Thursday 24 July 2014

Emotional

So.....I've finally completed my unfinished task 2 years ago
Which is to join the Famine 30 hour camp with my friends

I was too busy to feel anything then, but I really want to be emotional now.

*

First, I'm very very sad about the recent MH17 incident.
I was checking the news in a coffee shop, hoping they have landed somewhere else

When I got home,it's confirmed. It was shot down.

Now, let's not talk about who shot down the plane.
298 humans, living, breathing humans were shot down along the plane.
Those were innocent people eager to go home, travel, to meet their families and loved ones.

Some of the victims are actually friends with my own friends.
I cried so hard, and felt so sorry for the victims just by watching the news.

I don't know about you, but I'm easily affected when someone is sad or in pain.

Just yesterday, I received news that my high school teacher passed away due to cancer.
I knew that she was diagnosed with cancer for a while now, but I've always thought that a strong woman like her can win the battle.
She did not.
I couldn't stop being sad.

Then, I thought about how lucky I am, but immediately sadden by the fact that people can leave at anytime.

These news make me wonder:
Am I only a temporary guest in your life?
Am I nothing but a mere props in your life?

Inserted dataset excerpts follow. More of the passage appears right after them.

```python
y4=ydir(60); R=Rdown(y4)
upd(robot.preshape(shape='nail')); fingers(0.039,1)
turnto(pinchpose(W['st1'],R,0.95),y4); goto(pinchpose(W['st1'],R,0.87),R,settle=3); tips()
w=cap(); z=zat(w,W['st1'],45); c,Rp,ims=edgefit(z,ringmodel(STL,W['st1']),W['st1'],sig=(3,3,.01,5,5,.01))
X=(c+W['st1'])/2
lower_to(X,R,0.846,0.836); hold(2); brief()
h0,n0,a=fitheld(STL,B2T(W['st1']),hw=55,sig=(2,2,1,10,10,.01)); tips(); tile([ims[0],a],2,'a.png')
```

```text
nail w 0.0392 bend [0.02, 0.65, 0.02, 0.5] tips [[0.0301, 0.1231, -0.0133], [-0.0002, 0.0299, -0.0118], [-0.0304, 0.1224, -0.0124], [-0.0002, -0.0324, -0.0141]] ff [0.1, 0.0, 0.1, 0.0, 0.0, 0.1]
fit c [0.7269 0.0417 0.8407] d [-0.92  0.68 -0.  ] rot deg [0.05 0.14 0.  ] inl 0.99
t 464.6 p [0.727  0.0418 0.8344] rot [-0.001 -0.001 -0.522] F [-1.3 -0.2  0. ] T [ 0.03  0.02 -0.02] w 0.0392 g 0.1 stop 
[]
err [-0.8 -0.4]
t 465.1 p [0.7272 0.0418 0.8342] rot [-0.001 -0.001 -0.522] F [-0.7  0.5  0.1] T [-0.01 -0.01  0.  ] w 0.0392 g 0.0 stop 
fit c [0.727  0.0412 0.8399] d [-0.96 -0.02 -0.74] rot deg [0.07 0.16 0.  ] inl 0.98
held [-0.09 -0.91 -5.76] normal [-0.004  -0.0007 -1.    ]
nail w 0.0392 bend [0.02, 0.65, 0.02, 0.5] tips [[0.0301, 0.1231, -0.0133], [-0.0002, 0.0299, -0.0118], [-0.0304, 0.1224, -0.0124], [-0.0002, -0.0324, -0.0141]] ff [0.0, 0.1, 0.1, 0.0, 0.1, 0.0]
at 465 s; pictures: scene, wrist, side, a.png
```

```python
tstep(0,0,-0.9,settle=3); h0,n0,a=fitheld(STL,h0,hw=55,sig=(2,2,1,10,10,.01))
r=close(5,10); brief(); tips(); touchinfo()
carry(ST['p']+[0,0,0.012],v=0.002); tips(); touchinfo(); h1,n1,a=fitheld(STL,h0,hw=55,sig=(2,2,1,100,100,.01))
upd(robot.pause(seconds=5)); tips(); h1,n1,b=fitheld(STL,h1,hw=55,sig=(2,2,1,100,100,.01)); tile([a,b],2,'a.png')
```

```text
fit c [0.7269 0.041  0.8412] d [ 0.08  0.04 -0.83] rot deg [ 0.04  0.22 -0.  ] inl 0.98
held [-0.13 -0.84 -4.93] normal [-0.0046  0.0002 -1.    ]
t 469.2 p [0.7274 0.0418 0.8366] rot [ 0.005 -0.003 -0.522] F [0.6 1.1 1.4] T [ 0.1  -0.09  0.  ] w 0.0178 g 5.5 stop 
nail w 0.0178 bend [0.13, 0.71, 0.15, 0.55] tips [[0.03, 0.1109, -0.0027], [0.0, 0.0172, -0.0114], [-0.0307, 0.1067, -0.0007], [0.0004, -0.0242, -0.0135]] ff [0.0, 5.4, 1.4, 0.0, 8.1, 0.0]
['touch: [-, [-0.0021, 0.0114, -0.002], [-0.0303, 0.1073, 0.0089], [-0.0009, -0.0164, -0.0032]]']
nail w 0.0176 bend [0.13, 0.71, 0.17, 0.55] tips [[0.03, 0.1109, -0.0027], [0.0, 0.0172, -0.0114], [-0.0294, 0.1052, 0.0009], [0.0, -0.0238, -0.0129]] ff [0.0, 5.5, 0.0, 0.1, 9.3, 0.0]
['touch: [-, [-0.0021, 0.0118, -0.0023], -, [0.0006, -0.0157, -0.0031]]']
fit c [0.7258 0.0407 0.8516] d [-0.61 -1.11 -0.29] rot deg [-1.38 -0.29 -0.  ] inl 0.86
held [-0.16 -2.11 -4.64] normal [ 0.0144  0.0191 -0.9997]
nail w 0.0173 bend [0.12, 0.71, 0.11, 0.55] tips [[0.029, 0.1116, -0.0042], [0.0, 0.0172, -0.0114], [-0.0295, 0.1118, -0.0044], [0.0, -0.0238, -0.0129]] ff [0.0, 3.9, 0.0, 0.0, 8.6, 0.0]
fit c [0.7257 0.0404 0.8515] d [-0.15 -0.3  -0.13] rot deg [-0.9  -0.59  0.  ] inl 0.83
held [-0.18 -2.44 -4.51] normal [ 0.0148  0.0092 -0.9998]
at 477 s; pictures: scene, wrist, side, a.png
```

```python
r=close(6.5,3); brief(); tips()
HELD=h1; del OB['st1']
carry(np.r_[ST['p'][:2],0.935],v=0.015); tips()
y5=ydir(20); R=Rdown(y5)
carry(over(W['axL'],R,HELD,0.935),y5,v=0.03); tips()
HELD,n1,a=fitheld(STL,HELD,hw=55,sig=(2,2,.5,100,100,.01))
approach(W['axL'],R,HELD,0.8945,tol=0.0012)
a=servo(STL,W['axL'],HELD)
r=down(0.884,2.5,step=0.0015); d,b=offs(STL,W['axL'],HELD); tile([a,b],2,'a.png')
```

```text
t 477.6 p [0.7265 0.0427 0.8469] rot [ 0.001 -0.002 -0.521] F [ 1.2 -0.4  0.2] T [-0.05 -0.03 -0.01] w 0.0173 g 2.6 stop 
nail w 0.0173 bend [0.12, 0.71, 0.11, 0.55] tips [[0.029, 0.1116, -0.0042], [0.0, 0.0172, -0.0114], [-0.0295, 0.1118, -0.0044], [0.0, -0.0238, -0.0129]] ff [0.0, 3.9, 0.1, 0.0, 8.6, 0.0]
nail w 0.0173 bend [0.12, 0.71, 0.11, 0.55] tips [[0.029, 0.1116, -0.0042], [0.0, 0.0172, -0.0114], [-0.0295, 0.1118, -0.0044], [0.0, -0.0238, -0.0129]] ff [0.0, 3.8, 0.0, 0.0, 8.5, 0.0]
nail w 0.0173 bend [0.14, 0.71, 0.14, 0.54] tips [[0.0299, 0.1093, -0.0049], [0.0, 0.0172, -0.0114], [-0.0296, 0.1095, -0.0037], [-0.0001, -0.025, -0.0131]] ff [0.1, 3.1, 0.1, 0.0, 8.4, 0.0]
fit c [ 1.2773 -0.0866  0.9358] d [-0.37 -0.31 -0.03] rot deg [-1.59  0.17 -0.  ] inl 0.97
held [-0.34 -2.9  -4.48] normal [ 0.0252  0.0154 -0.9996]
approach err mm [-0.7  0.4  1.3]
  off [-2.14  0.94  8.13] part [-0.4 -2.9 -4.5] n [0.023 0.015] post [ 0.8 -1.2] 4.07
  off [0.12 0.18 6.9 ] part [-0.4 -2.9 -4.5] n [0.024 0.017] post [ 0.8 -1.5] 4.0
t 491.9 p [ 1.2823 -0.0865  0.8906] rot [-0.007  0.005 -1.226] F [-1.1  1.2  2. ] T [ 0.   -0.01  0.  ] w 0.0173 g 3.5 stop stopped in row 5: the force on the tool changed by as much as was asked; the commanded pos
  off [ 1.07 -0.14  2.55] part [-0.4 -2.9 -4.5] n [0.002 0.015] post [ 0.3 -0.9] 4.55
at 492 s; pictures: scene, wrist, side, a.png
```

...Will I be missed, if I'm gone?

*

You see, life is a delicate, beautiful and fragile wonder.
It takes without giving notice and may surprise you at times.

Knowing that it's limited
You want to live fully.
Study, meet your love,get a job,get a car,get a house,have a family & live happily ever after.

Then there's me.
I think the most inspiring thing you can do in life is that you make someone feel better.
It's a tiny thought, but hear me out.
To make your life a little brighter, to let you know I'm here
I will listen, I will share, I would give my heart & let you know:

"You know what? Life isn't that bad after all!"

If I've made you feel that way, I've accomplished my goal.
However....will you remember me?
When you found new friends, met your love interest, or got a new life...
and slowly blend into other circles and have no time for the past.

Will you remember me?

Will you remember someone, who will rush to your side when you need help
To listen to your untold stories & never judge
To share your happiness and sadness
To give you a sense of belonging

That someone who was with you in the dark, help you find the light, and get you out?

I really don't know.
I will always remember you though.

Because I know, for a short while,
I was your friend
I was your fan
I was your family
I was your only way out
I was the light.

But lights, they fade, they will be out of power and burn out if unattended.

Some day, if I burn out, will I be easily replaced?

I can only hope, you bring lights, into other people's hearts.
That's all I ask.

*

People often asked, you don't look like the type who will worry a lot and be sad, why this?

You know what, I've kept my distance so well that you can only see my smile, yet not the fear & tears.

I want my friends to be good, to live well, to never worried about me.

If you don't miss me, I don't blame you. I don't want to see sadness on your face.
I am just a tiny dust in this universe, trying to make a difference.

Again, my heartfelt condolences goes out to everyone who has someone on MH17 that they missed dearly.